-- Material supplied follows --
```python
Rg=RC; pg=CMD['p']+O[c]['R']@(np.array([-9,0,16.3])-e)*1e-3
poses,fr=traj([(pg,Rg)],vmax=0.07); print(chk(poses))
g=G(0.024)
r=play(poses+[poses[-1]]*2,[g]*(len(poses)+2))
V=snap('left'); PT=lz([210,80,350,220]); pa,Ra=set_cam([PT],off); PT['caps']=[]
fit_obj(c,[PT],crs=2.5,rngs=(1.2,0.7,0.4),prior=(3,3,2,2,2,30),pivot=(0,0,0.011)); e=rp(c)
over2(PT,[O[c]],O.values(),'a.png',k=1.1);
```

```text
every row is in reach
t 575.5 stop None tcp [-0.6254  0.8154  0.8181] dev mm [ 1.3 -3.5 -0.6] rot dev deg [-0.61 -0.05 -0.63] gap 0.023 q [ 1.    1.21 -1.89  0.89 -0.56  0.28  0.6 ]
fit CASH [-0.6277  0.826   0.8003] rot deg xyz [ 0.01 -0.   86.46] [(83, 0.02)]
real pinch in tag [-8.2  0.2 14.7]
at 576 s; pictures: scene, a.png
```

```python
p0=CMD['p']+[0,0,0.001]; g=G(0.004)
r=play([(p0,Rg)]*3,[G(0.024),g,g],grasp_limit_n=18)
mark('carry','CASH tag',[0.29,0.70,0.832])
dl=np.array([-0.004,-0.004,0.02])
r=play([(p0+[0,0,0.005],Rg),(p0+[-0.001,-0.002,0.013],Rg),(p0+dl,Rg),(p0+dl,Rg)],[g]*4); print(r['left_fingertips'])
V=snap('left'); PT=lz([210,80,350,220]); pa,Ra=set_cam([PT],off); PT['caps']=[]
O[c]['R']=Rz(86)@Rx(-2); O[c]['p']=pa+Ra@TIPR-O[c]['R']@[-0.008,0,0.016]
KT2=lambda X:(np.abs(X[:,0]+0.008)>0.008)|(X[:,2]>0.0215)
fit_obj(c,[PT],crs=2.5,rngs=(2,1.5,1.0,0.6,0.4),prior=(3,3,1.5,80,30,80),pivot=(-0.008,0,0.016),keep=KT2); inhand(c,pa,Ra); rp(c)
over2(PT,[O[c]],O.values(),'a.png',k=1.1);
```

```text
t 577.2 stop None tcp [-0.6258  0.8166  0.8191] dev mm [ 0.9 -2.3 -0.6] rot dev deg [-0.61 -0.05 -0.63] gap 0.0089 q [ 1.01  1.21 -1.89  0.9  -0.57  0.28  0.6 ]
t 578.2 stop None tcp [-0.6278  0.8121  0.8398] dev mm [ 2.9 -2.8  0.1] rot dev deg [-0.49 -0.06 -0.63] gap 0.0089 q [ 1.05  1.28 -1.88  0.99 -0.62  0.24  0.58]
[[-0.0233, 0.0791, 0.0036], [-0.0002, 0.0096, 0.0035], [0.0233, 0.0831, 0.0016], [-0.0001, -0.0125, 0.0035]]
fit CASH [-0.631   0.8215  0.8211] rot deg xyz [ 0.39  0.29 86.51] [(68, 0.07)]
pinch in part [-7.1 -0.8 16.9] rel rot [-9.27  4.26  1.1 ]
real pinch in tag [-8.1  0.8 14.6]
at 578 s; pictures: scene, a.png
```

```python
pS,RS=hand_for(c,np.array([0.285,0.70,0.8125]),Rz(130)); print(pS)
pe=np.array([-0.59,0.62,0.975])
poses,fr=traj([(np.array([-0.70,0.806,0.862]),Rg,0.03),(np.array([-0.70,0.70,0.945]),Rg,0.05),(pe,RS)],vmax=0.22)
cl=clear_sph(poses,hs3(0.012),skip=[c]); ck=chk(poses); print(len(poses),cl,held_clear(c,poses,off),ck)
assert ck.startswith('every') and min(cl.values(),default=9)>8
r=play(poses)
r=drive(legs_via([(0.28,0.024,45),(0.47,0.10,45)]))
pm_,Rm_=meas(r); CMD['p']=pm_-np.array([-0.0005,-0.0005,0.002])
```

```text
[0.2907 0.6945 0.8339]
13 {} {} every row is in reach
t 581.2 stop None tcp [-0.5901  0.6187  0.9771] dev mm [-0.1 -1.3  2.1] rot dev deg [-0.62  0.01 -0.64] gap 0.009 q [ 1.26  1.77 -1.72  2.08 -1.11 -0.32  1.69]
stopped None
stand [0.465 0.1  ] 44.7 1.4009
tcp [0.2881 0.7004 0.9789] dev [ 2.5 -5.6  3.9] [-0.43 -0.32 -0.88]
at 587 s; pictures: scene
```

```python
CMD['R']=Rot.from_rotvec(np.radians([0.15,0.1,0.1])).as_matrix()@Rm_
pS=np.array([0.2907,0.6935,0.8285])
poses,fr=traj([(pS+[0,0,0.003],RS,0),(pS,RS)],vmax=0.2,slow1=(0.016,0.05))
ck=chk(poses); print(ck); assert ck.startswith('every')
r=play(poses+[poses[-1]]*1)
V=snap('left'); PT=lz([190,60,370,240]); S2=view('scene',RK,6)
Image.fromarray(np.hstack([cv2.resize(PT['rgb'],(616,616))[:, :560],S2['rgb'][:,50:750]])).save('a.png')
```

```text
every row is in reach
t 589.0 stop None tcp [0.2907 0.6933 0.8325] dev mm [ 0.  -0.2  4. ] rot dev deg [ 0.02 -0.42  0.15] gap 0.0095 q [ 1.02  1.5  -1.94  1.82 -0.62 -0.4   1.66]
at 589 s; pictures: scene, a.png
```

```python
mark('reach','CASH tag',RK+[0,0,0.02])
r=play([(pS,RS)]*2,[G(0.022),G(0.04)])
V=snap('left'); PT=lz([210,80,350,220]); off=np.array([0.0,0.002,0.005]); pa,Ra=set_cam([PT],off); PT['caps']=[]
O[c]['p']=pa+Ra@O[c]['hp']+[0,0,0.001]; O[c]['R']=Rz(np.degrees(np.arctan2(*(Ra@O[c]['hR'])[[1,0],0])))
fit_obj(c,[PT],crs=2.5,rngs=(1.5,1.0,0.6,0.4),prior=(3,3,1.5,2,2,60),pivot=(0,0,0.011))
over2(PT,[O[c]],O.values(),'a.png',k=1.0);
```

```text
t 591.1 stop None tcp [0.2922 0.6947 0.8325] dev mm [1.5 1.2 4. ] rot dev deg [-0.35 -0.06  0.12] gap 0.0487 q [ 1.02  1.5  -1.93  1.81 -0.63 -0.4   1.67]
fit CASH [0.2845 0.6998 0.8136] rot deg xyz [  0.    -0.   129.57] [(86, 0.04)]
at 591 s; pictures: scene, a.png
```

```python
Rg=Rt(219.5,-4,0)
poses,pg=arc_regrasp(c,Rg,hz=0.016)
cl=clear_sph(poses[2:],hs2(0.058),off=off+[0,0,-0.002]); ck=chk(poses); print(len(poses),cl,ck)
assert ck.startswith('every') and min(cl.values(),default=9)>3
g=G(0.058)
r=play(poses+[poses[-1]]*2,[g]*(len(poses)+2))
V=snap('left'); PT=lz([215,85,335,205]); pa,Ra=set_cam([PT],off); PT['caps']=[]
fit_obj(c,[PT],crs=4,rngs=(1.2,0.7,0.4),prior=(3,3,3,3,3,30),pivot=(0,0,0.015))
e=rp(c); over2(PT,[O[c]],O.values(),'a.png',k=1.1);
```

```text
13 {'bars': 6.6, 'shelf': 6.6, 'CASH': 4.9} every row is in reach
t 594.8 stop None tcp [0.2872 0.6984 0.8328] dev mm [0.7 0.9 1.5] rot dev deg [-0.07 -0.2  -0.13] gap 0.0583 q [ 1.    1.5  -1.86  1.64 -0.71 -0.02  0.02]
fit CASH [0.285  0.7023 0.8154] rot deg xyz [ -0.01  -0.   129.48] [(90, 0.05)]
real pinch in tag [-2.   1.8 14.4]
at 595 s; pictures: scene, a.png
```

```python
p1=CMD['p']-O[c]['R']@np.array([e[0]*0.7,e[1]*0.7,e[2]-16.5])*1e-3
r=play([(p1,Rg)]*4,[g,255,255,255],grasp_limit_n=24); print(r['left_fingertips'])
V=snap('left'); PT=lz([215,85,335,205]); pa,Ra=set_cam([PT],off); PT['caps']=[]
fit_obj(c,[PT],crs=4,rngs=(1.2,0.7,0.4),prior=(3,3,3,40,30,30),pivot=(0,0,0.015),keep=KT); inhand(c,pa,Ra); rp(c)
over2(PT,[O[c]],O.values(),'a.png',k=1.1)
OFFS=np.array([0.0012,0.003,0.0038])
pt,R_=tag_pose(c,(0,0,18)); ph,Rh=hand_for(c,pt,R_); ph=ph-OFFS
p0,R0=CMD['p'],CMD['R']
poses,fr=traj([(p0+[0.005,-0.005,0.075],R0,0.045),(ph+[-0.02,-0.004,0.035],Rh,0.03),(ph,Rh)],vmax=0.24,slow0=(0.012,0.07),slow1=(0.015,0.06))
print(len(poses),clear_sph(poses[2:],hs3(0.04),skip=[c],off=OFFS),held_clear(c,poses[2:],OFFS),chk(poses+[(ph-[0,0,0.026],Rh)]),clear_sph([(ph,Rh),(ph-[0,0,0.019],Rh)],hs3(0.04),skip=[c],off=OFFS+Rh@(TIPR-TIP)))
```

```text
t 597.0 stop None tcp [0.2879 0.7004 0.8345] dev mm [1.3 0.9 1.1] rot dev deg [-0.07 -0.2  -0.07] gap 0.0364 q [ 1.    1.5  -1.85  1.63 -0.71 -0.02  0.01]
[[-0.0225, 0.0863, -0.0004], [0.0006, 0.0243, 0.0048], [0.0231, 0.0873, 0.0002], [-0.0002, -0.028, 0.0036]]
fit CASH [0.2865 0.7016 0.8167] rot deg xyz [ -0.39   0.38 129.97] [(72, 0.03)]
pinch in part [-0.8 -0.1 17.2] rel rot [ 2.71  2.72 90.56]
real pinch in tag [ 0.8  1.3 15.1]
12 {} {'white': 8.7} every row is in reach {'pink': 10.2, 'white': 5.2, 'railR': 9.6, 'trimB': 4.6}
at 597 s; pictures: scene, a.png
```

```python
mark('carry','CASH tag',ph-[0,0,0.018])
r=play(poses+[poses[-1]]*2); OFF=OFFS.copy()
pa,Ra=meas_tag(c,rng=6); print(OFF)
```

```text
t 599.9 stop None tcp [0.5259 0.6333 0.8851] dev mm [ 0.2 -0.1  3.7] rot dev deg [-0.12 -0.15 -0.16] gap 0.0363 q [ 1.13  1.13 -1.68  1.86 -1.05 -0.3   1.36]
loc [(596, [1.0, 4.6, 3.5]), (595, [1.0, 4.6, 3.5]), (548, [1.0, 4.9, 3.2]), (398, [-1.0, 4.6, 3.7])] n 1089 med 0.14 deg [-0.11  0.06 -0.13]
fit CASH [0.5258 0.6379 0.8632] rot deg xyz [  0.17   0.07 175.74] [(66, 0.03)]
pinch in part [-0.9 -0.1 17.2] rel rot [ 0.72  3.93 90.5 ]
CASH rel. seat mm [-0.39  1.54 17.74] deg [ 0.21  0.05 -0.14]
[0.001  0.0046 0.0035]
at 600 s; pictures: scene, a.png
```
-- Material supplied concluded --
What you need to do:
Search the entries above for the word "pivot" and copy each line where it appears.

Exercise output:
fit_obj(c,[PT],crs=2.5,rngs=(1.2,0.7,0.4),prior=(3,3,2,2,2,30),pivot=(0,0,0.011)); e=rp(c)
fit_obj(c,[PT],crs=2.5,rngs=(2,1.5,1.0,0.6,0.4),prior=(3,3,1.5,80,30,80),pivot=(-0.008,0,0.016),keep=KT2); inhand(c,pa,Ra); rp(c)
fit_obj(c,[PT],crs=2.5,rngs=(1.5,1.0,0.6,0.4),prior=(3,3,1.5,2,2,60),pivot=(0,0,0.011))
fit_obj(c,[PT],crs=4,rngs=(1.2,0.7,0.4),prior=(3,3,3,3,3,30),pivot=(0,0,0.015))
fit_obj(c,[PT],crs=4,rngs=(1.2,0.7,0.4),prior=(3,3,3,40,30,30),pivot=(0,0,0.015),keep=KT); inhand(c,pa,Ra); rp(c)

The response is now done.